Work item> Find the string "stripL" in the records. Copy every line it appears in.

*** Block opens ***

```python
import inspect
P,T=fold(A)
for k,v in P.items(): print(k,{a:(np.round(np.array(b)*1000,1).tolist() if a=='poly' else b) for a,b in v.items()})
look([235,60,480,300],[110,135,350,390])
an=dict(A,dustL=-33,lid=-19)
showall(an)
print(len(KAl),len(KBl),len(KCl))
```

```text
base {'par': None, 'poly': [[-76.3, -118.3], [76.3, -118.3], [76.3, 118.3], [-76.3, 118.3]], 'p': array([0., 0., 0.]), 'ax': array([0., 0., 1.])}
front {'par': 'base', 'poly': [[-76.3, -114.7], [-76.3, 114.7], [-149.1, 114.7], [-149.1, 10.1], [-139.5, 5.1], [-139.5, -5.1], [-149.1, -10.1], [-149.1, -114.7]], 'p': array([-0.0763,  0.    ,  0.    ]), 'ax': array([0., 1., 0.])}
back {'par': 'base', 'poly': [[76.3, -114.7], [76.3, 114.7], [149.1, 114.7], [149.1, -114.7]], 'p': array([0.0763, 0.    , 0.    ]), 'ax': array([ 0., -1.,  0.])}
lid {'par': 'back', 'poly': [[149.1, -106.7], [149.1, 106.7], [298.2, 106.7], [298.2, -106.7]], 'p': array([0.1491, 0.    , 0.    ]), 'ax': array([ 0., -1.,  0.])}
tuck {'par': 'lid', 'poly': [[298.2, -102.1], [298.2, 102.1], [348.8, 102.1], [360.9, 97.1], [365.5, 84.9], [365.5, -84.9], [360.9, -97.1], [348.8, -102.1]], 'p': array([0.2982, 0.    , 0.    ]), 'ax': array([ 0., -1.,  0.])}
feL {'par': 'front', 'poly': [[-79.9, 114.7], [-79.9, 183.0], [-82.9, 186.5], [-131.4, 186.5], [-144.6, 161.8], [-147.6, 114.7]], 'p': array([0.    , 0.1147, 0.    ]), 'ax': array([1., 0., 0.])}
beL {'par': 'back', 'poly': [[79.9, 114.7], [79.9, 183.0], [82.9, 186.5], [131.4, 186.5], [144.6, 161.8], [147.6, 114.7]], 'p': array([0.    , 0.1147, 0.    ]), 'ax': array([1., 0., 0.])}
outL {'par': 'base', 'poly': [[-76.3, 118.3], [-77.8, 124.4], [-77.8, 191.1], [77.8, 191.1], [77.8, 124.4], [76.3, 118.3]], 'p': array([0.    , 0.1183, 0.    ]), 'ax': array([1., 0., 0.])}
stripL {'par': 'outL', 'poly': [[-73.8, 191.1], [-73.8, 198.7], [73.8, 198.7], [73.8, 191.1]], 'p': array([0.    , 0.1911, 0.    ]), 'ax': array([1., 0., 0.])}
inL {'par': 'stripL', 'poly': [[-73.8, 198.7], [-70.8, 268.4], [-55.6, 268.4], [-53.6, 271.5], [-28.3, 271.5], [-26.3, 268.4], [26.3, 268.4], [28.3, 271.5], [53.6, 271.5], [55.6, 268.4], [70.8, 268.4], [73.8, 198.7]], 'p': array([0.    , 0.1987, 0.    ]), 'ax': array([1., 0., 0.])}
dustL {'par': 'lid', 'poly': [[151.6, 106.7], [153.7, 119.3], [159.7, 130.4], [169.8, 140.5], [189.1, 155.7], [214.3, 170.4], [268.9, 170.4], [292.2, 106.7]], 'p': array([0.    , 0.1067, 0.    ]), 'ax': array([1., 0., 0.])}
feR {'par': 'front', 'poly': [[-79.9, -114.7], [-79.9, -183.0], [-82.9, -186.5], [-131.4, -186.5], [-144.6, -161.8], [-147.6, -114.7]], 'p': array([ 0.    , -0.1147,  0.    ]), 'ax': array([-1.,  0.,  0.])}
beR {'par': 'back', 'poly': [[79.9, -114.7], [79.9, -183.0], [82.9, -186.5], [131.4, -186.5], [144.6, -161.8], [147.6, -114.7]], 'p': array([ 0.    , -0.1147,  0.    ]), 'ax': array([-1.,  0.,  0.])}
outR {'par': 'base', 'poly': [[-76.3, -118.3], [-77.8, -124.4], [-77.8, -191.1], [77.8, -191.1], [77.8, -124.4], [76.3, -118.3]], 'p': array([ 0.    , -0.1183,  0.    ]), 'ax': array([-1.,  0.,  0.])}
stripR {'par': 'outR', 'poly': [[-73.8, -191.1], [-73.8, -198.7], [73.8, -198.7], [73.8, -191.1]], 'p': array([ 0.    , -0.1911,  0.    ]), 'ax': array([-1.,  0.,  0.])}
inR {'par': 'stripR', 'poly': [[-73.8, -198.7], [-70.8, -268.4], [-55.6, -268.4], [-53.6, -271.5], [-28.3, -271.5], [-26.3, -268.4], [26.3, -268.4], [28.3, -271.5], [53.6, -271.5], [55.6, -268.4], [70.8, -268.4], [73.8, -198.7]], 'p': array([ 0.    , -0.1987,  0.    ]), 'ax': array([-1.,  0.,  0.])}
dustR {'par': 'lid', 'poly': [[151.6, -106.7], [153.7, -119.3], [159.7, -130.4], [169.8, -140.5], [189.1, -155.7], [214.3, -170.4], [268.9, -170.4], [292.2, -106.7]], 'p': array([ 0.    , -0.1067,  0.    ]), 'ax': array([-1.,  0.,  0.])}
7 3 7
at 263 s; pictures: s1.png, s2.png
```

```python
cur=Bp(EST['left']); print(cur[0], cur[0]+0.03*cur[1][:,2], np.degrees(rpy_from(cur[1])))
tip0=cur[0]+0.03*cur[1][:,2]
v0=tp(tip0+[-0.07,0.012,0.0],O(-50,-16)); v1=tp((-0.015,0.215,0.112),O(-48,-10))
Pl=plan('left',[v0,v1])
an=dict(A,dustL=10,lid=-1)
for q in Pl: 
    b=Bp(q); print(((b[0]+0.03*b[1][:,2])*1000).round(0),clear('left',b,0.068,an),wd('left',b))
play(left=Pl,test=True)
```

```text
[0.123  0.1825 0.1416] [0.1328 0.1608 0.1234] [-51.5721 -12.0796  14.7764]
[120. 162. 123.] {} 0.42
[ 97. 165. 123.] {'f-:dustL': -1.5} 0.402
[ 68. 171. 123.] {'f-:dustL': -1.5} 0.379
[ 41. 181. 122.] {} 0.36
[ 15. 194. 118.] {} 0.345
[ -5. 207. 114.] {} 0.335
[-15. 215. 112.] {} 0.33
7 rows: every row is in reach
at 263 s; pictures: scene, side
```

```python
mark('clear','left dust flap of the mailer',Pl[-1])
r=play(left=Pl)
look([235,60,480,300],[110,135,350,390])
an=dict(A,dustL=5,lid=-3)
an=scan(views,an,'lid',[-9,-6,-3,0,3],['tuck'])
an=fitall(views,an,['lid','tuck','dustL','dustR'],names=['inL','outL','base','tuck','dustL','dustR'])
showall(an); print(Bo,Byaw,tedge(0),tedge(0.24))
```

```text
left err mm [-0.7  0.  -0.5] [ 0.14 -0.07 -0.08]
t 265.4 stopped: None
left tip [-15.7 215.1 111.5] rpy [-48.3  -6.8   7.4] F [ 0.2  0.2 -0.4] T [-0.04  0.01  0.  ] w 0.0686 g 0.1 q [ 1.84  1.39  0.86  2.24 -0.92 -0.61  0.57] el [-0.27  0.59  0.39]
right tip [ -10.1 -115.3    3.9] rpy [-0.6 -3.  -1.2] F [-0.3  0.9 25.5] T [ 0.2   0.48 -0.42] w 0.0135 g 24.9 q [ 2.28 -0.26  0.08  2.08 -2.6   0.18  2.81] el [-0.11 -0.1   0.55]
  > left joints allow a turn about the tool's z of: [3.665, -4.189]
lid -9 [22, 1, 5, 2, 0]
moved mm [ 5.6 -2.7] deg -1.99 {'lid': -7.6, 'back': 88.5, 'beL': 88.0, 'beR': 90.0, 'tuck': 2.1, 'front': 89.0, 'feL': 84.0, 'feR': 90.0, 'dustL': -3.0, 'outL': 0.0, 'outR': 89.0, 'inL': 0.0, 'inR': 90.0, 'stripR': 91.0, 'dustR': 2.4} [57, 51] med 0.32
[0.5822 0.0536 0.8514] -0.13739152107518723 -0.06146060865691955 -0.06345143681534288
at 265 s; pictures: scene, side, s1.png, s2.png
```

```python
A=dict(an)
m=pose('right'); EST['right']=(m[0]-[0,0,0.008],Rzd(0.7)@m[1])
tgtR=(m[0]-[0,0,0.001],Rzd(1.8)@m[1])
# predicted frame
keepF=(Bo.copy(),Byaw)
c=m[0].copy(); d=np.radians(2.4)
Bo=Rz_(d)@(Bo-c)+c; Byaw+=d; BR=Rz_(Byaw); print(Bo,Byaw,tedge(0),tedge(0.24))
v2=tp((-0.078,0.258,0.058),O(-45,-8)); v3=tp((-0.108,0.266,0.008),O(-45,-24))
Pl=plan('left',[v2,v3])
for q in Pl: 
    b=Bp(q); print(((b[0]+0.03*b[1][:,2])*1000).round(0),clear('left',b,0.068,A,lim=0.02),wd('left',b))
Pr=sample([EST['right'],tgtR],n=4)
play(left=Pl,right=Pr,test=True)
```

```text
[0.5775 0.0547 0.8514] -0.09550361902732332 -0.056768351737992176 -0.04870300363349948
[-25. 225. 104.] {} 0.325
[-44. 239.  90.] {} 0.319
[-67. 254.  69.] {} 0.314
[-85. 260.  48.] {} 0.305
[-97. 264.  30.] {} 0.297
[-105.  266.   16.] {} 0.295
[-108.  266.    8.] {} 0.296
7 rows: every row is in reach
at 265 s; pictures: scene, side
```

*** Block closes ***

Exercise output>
stripL {'par': 'outL', 'poly': [[-73.8, 191.1], [-73.8, 198.7], [73.8, 198.7], [73.8, 191.1]], 'p': array([0.    , 0.1911, 0.    ]), 'ax': array([1., 0., 0.])}
inL {'par': 'stripL', 'poly': [[-73.8, 198.7], [-70.8, 268.4], [-55.6, 268.4], [-53.6, 271.5], [-28.3, 271.5], [-26.3, 268.4], [26.3, 268.4], [28.3, 271.5], [53.6, 271.5], [55.6, 268.4], [70.8, 268.4], [73.8, 198.7]], 'p': array([0.    , 0.1987, 0.    ]), 'ax': array([1., 0., 0.])}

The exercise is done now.